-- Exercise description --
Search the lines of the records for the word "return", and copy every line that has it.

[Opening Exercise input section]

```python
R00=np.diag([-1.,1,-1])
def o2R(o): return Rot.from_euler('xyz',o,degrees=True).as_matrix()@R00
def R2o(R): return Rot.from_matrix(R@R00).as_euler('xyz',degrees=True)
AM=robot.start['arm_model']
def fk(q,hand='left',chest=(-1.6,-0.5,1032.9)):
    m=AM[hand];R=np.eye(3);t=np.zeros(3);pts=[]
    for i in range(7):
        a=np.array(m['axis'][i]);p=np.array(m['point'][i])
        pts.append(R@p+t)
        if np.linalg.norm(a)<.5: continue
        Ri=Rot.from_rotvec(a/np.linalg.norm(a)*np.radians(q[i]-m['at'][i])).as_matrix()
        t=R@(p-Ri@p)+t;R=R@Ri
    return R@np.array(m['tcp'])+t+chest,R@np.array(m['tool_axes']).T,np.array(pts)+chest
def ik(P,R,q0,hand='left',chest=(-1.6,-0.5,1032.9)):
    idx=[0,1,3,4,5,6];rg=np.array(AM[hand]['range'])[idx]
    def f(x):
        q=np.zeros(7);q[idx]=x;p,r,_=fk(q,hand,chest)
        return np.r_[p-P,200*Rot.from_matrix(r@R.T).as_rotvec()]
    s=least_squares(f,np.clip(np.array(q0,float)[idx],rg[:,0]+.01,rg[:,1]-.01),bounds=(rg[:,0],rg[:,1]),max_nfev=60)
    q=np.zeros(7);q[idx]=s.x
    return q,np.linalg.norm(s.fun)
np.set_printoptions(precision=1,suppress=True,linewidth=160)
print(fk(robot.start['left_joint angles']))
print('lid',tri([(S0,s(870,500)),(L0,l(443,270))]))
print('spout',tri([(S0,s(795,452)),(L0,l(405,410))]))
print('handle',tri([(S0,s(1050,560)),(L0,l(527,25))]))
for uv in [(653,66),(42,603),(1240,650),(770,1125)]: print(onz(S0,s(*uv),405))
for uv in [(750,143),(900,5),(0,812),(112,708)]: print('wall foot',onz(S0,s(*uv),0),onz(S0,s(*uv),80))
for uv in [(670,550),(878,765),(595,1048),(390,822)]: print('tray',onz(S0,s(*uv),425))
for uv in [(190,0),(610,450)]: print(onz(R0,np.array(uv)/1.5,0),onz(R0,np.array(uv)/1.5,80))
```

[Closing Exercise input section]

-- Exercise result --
def o2R(o): return Rot.from_euler('xyz',o,degrees=True).as_matrix()@R00
def R2o(R): return Rot.from_matrix(R@R00).as_euler('xyz',degrees=True)
    return R@np.array(m['tcp'])+t+chest,R@np.array(m['tool_axes']).T,np.array(pts)+chest
        return np.r_[p-P,200*Rot.from_matrix(r@R.T).as_rotvec()]
    return q,np.linalg.norm(s.fun)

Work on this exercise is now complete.